然而對張愛玲來說,這種做法是太多過多情,她拒絕讓這筆錢承載未到的未來紀念任務,而採取了「錢就是錢」,把它花掉換到自己「當下」想要的東西。不為未來作準備,將所有資源在能夠運用的時候盡情運用,這是沒有明天的人的做法,張愛玲的母親是五四一代人,她和她母親雖然只隔二十多年,但已經是兩種人了。王德威說:「張是寫實主義的高手,生活中的點滴細節,手到擒來,無不能化腐朽為神奇。但這種對物質世界的依偎愛戀,其實建築在相當虛無的生命反思上」[29],實是卻論,值得我們細細咀嚼。

 

 

註解:

[1]劉紹銘,〈緣起〉,劉紹銘、梁秉鈞、許子東編《再讀張愛玲》(香港:牛津大學出版社,2002),頁xii。

[2]張愛玲,〈童言無忌‧錢〉,《流言》(台北:皇冠出版社,1996),頁7。

[3]張愛玲,《小團圓》(北京:北京十月文藝出版社,2009),頁89。

[4]張愛玲著,趙丕慧譯,《雷峰塔》(台北:皇冠出版社,2010),頁210-211。

[5]張愛玲,〈童言無忌‧錢〉,《流言》,頁8。

[6]張愛玲,〈我看蘇青〉,《餘韻》(台北:皇冠出版社,1995),頁86。

[7]張愛玲,〈私語〉,《流言》,頁161。

[8]張愛玲,〈存稿〉,《流言》,頁128-129。

[9]張愛玲,〈我看蘇青〉,《餘韻》,頁85。

[10]張愛玲,〈我看蘇青〉,《餘韻》,頁85。

[11]張愛玲,〈到底是上海人〉,《流言》,頁5657。

[12]張愛玲,〈我看蘇青〉,《餘韻》,頁86。

[13]張愛玲,〈打人〉,《流言》,頁140。

[14]張愛玲,〈童言無忌‧錢〉,《流言》,頁8。

[15]收錄在《小團圓》前言中,張愛玲於一九七五年七月十八日寫給宋淇夫婦的信。

[16]張愛玲,《小團圓》,頁196。

[17]張愛玲,《小團圓》,頁251-253。

[18]張愛玲,《小團圓》,頁254。

[19]張愛玲,〈童言無忌‧錢〉,《流言》,頁8。

[20]張愛玲著,趙丕慧譯,《易經》,頁141。

[21]張愛玲,〈金鎖記〉,《張愛玲小說集》(台北:皇冠出版社,民77),頁174-175

[22]從這點來看,陳芳明說「曹七巧後半生戴著『黃金的枷』活命,抗拒著包括男人在內的各種誘惑,最後維護了自己的尊嚴。」是有點奇怪的說法。陳芳明,〈毀滅與永恆──張愛玲的文學精神〉,《危樓夜讀》(台北:聯合文學出版社,民85),頁33。
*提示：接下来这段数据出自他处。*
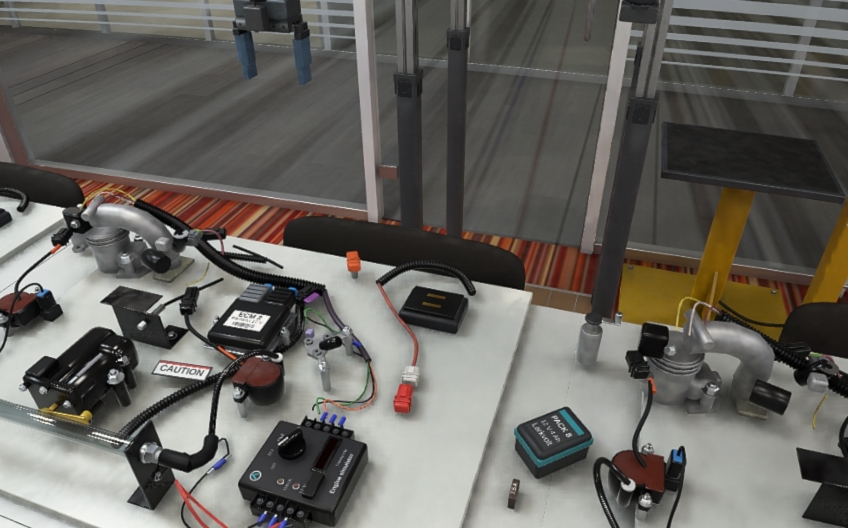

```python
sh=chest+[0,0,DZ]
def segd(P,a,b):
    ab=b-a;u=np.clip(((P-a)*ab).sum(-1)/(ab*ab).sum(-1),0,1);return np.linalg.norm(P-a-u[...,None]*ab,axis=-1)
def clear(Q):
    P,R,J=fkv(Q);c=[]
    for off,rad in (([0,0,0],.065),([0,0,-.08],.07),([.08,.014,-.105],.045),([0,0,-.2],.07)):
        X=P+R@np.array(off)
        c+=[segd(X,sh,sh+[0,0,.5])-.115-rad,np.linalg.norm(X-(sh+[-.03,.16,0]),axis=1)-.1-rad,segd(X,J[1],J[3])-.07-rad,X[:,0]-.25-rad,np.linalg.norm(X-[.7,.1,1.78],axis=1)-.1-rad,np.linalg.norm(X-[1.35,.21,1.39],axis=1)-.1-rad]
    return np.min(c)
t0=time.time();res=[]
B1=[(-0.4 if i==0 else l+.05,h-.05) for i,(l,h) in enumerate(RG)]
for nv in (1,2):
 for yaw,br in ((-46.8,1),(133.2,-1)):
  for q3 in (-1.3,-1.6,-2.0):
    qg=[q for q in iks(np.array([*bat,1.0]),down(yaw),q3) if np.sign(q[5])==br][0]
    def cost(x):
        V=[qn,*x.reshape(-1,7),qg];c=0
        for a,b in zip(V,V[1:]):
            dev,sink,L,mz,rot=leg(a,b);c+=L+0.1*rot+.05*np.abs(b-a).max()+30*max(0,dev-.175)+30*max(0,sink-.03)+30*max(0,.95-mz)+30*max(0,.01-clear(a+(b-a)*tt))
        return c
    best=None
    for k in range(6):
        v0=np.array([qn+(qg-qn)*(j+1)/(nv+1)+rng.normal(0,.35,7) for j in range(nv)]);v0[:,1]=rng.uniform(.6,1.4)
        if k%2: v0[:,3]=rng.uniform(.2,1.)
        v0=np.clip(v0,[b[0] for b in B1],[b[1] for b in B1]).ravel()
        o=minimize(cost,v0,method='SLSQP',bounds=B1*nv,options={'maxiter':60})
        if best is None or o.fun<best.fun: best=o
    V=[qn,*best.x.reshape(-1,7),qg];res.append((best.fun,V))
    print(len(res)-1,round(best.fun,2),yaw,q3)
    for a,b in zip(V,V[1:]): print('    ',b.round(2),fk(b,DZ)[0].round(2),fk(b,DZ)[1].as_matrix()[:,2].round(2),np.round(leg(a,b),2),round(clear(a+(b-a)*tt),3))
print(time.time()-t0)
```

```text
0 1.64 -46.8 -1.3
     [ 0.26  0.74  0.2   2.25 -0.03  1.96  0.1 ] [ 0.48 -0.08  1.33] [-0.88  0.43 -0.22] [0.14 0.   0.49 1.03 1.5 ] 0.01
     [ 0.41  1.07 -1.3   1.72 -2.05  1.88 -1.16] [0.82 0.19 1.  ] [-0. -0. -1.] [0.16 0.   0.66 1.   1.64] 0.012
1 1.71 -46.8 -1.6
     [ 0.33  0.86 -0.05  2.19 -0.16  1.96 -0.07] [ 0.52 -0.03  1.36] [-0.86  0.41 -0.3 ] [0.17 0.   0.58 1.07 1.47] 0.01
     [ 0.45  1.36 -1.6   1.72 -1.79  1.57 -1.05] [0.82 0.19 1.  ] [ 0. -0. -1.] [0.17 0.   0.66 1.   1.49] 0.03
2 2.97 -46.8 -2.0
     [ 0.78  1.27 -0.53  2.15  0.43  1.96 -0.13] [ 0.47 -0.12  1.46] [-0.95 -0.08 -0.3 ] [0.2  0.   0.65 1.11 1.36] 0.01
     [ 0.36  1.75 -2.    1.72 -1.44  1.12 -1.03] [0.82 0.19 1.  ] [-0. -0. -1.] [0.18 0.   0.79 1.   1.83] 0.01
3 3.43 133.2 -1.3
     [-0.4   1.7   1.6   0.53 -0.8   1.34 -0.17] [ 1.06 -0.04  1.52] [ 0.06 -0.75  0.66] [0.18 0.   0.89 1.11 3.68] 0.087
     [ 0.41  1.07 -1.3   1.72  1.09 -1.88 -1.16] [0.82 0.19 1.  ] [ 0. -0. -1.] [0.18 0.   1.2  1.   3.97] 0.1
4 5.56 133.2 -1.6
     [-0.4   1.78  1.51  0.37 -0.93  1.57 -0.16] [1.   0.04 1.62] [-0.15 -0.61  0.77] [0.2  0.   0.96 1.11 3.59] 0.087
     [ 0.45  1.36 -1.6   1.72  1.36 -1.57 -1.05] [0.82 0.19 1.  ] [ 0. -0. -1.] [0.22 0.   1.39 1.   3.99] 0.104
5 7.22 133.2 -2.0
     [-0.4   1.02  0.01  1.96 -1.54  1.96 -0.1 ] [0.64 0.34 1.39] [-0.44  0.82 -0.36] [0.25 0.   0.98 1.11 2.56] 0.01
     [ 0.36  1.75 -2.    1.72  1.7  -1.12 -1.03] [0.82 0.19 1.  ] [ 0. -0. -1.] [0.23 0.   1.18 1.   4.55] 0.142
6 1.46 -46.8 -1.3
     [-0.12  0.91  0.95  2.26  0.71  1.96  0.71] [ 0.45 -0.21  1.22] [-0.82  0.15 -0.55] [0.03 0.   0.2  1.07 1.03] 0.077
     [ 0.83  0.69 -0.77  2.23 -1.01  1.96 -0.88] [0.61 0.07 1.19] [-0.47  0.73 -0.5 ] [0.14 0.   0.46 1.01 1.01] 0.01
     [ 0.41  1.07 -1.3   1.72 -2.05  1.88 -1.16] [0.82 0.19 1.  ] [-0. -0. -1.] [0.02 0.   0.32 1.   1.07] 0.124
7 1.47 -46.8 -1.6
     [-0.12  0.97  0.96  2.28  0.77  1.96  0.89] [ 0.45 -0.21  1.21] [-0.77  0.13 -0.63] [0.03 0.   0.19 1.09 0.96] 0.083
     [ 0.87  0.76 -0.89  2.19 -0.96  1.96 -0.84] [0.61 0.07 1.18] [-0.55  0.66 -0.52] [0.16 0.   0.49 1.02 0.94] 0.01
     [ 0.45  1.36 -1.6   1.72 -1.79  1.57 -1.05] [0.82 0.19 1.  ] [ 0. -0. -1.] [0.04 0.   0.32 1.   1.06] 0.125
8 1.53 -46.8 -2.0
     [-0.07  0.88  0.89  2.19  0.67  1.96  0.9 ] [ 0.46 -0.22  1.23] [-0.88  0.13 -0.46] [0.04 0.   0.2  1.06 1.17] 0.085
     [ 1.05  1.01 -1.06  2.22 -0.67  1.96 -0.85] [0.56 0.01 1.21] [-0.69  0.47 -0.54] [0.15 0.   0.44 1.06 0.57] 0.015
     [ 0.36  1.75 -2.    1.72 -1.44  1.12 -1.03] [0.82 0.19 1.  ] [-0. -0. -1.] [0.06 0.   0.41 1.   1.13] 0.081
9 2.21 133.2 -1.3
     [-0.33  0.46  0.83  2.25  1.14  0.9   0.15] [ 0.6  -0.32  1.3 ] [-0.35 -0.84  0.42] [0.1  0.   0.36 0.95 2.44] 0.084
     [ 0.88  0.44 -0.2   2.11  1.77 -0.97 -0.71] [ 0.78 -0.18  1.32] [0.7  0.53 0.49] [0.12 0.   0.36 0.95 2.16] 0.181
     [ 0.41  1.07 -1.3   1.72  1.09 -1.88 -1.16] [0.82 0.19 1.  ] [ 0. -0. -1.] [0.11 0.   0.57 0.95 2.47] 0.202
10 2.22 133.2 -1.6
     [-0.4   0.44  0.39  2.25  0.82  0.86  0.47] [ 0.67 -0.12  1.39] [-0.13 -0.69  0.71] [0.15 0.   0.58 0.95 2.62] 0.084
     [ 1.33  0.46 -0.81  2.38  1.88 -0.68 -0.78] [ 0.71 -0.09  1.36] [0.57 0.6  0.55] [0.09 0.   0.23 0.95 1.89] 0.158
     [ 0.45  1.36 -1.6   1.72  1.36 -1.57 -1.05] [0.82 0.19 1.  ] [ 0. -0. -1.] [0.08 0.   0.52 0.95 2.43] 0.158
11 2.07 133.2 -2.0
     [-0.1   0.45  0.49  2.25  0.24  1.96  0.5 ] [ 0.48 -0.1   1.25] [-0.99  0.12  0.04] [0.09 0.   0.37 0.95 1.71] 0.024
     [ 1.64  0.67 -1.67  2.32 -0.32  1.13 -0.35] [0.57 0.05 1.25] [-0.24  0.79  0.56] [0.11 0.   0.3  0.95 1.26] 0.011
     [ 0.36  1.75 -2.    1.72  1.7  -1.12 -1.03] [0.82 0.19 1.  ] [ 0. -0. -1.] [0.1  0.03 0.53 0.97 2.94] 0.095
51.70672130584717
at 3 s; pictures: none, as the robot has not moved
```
[23]轉引自劉紹銘,〈張愛玲的散文〉,收於《張愛玲的文字世界》(台北:九歌文庫,民96),頁86。

[24]張愛玲,〈花凋〉,《張愛玲小說集》,頁481。

[25]張愛玲,〈花凋〉,《張愛玲小說集》,頁482。

[26]張愛玲,〈沉香屑──第一爐香〉,《張愛玲小說集》,頁333。

[27]張愛玲,〈我看蘇青〉,《餘韻》,頁93。

[28]張愛玲,〈童言無忌‧錢〉,《流言》,頁7。

[29]王德威,〈落地的麥子不死──張愛玲的文學影響力與「張派」作家的超越之路〉,收於子通、亦清主編,《張愛玲評說六十年》,頁368。